There is never a good time to card a ’10,’ but one PGA Tour Canada pro may have used his double-digit score to turn around his season.
Austen Christiansen, a 26-year-old Houston native, was six holes into his second round on Friday at the ATB Classic when he recorded a quintuple-bogey 10 on the par-5 sixth hole at Northern Bear in Strathcona County, Alberta. The massive blunder dropped him from 3 under – a day earlier he had posted a wild 2-under 70 that included an eagle and two doubles – to 2 over, well below the projected cut line.
But Christiansen rallied with six birdies and no dropped shots over his final 12 holes to make the cut by two shots.

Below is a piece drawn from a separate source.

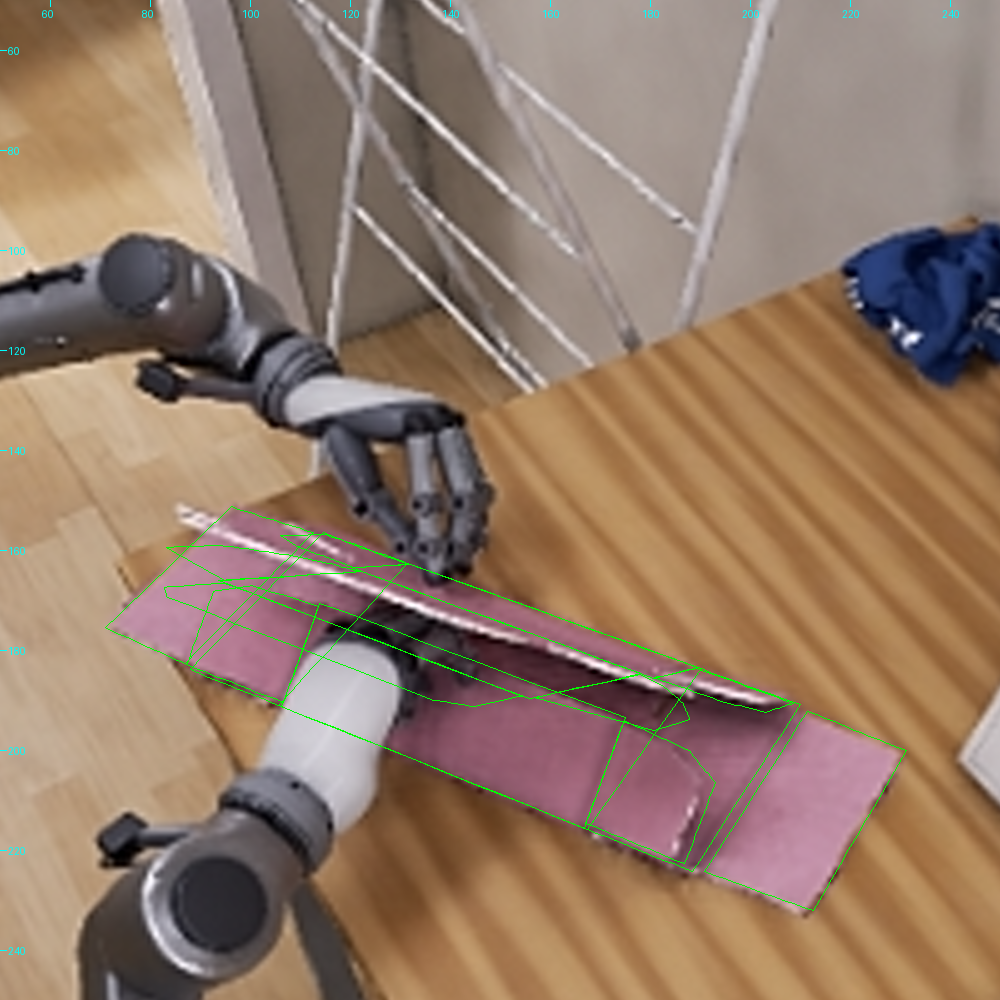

“I knew I needed to make another cut to kind of secure my starts,” said Christiansen, who turned pro out of BYU in 2019 and earned his PGA Tour Canada card for the first time earlier this year. He missed the cut in his tour debut before tying for 61st last week at the Elk Ridge Saskatchewan Open.
“So, I was like, you can just put your head down and make some birdies, or you can go home and think about it for a week and put some pressure on yourself the next two weeks.”
Christiansen chose the former. He birdied the par-4 seventh hole right after his ’10,’ and later rolled off four straight birdies, at Nos. 13-16.
While Christiansen is eight shots back of co-leaders Nicolo Galletti, Davis Lamb and Eric Lilleboe, he has himself a pair of weekend tee times.
“Down the road when I make it onto the big Tour,” Christiansen added, getting choked up, “then I’m going to look back on that 10 – I think I saved my summer.”